Crochet du gauche·Réflexions

A Gauche sur le périphérique

Trump et Brexit

« Yes we did ! » s’exclamait Barack Obama, le 10 Janvier 2017, en clôture de son deuxième et dernier mandat, répondant à son « Yes we can » de campagne. Mais l’ont-ils vraiment fait ? « Est-ce que tu crois qu’ils l’ont fait ? »

Oui, ils l’ont fait, pour partie. C’est par un remède de cheval keynésien qu’ont été obtenus, entre autres, un taux de croissance de + 2,4% en 2015, alors qu’il était de -2,8% en 2009 et un taux de chômage divisé par deux, sur ces mêmes sept ans. Ces années, c’est aussi une réforme fondamentale de la protection sociale nord-américaine, l’ObamaCare, engagée contre les vents et marrées du congrès. Une avancée herculéenne, même s’il y a des défauts de jeunesse.

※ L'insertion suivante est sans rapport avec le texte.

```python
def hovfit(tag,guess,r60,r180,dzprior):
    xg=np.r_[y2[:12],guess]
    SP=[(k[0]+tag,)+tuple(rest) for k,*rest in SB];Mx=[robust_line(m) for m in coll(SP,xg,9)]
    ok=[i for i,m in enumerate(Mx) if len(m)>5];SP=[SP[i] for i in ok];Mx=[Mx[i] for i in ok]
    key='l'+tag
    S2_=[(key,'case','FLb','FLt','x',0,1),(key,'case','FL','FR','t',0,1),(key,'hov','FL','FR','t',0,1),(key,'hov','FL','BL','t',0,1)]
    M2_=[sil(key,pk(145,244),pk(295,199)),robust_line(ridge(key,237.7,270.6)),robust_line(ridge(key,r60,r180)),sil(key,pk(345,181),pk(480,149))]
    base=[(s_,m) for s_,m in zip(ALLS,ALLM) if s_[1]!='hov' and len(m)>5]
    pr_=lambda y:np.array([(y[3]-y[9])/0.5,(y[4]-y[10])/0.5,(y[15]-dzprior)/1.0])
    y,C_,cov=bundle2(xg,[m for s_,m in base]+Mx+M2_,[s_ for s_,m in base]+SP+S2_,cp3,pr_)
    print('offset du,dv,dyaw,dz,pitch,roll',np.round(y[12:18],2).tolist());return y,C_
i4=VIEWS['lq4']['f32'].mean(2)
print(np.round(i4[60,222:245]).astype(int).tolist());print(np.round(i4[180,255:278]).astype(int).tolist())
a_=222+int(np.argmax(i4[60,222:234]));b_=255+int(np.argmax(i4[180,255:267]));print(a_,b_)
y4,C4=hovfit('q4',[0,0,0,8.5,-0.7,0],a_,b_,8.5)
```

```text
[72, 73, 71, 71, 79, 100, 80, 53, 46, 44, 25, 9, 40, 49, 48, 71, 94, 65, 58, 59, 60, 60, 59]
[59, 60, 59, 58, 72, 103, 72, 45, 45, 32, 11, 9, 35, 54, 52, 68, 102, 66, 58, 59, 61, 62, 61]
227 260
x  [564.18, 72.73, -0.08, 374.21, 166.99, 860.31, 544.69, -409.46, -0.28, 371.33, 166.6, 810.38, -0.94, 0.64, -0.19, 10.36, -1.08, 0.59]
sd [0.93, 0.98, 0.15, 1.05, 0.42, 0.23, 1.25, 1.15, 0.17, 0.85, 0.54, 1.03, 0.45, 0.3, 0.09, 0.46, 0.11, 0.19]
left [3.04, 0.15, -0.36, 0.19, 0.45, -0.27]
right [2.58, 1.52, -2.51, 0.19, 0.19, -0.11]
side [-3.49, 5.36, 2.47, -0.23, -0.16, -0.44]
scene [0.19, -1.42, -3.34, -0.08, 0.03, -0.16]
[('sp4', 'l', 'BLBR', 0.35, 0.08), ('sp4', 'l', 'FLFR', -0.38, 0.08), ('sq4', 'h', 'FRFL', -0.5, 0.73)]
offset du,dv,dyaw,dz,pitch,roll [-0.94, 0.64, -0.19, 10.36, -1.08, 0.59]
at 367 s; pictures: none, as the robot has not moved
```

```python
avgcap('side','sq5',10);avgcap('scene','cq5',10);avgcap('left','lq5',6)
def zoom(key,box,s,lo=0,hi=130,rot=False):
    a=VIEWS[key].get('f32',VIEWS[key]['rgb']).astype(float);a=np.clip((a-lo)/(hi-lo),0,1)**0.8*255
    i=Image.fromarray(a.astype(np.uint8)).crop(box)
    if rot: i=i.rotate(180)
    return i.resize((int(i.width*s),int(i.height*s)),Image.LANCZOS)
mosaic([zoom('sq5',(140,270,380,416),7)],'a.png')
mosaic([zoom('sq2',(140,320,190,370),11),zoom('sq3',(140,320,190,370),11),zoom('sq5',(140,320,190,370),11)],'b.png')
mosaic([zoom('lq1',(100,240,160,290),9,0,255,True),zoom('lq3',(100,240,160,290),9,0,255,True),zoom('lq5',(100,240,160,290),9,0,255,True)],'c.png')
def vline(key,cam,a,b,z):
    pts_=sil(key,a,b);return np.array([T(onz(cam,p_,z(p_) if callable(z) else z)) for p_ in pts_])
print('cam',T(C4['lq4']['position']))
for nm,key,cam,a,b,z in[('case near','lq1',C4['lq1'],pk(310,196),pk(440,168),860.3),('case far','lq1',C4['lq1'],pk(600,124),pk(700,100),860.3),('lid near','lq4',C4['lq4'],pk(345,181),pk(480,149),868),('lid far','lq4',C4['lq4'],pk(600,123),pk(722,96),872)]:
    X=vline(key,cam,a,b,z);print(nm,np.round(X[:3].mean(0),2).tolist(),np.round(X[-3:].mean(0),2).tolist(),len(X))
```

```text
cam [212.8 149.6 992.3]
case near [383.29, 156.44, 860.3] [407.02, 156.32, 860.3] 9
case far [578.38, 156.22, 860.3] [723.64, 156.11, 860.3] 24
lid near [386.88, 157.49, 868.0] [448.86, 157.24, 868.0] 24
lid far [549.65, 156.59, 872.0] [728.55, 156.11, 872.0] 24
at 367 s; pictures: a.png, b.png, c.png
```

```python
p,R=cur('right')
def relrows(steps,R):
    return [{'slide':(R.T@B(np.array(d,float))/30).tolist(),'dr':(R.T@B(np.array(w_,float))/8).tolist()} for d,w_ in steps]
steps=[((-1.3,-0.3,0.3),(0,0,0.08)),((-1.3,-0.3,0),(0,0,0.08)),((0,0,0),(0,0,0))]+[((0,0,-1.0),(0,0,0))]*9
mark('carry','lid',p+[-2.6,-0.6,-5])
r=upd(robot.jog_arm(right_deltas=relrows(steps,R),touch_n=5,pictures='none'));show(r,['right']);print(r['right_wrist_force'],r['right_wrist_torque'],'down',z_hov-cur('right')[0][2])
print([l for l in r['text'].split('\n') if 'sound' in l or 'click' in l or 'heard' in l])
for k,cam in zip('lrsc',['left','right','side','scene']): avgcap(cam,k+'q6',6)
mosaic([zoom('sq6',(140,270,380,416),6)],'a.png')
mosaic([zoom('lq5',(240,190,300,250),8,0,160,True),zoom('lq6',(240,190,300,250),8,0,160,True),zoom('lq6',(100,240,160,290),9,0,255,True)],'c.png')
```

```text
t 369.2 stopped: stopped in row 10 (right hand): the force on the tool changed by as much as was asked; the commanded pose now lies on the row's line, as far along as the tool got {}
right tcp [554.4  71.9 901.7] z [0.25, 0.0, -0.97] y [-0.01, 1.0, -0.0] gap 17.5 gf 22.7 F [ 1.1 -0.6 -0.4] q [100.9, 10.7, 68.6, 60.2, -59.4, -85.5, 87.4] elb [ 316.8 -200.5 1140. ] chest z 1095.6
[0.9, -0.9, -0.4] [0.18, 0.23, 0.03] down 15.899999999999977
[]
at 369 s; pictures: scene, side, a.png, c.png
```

Oui, ils l’ont fait, mais nombreux sont ceux qui n’en ont pas bénéficié. La réussite économique et sociale n’est que partielle, n’oublions pas qu’Obama n’a cessé de ferrailler contre un Congrès hostile. L’administration Obama n’est pas parvenue à faire reculer les inégalités aux Etats-Unis. Etre un jeune américain à la peau noire attire toujours plus les balles (perdues, criminelles et policières) que les diplômes et les emplois. Le déclin des anciens territoires industriels ou ruraux n’a pas été enrayé. Quelle que soit leur couleur de peau, les populations continuent d’y trinquer. Des formes de misères s’installent que la protection sociale états-unienne ne peut amortir. C’est dans des territoires éloignés des grandes métropoles nord-américaines et tout particulièrement dans le Midwest désindustrialisé que Donald Trump a pu l’emporter, s’appuyant sur le ressentiment anti-élites. Pour la première fois en vingt ou trente ans,  certains de ces Etats n’ont pas voté Démocrate. Les grandes villes, elles, ont bénéficié de l’embellie économique insufflée par l’Etat. Elles ont majoritairement voté Hillary Clinton.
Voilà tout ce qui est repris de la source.